Bea. All the rest are blanks. And sometimes worse than blanks.

Nor. (aside) This is damn’d awkward! (a further movement R.C.)

Bea. (rises) Lord Normantower, I owe you an explanation which I have had no opportunity of giving you. Your time is so much occupied, and we are so seldom alone.

Nor. (aside, R.C.) I wish somebody’d come!

Bea. (C.) When you first came to Ravenhurst, I made what must have seemed a very strange avowal.

Nor. Mrs. Selwyn, I have tried to forget it, and I hope you will assist me. And the best way to forget it, is not to say anything about it.

Bea. I have tried to be silent—but in justice to myself, I must speak.

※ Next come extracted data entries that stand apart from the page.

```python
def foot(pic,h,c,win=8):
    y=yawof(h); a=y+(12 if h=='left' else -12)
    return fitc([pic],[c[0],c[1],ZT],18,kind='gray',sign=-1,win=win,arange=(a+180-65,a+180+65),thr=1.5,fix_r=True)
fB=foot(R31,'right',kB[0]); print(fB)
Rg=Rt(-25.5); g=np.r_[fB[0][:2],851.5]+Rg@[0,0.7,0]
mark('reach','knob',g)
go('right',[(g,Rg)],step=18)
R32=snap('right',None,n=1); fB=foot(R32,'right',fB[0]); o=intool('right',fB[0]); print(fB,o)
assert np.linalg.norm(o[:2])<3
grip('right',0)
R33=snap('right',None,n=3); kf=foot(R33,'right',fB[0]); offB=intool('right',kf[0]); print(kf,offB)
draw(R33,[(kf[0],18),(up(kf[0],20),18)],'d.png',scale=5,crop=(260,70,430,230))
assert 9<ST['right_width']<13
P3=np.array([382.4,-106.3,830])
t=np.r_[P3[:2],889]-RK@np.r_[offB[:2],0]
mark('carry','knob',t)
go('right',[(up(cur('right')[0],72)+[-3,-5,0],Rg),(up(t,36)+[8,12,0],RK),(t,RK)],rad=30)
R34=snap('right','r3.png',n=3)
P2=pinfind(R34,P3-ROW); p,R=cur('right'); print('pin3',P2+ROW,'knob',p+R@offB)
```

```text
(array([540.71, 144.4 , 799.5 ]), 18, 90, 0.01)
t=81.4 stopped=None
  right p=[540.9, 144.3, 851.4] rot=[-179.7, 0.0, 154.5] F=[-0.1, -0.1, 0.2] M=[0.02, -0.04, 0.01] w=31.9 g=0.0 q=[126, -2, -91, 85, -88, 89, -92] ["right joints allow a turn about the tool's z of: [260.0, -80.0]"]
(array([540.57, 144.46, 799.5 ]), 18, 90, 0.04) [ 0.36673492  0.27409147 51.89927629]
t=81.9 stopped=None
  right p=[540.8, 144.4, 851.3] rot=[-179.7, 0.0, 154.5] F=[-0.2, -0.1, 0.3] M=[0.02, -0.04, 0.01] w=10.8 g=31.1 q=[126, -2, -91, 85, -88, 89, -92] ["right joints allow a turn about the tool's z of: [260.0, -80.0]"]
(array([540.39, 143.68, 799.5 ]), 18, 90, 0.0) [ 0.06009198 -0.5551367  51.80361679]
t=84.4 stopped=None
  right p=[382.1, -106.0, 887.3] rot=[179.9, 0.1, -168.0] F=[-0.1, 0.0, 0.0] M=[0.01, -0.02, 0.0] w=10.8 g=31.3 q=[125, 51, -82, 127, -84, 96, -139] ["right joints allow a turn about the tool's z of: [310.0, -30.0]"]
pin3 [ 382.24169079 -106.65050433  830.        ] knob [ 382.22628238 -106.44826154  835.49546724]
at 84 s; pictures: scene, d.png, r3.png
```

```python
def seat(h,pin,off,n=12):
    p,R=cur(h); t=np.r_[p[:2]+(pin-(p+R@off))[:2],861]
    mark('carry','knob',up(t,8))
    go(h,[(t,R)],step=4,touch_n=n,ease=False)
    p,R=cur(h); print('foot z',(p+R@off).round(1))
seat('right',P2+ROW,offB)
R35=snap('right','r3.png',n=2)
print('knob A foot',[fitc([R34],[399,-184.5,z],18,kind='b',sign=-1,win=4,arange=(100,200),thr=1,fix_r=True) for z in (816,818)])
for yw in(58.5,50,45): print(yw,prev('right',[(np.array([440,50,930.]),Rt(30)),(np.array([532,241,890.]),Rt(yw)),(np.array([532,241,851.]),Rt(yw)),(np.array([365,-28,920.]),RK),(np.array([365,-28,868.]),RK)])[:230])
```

You know my marriage was not my own wish; but having married, do me the justice to believe I would have been a true and loyal wife, if Philip had been all you think he is.

Nor. Philip?

Bea. I have accepted my lot without a murmur. Even now, my only wish is that you should not think too harshly of my indiscretion; but at the sight of you, the old times came back so vividly, that words sprang to my lips which I should not have spoken, even under such provocation as mine.

Nor. I have known Philip nearly all my life, and this is the first breath I ever heard against him. I can’t help thinking you must be mistaken.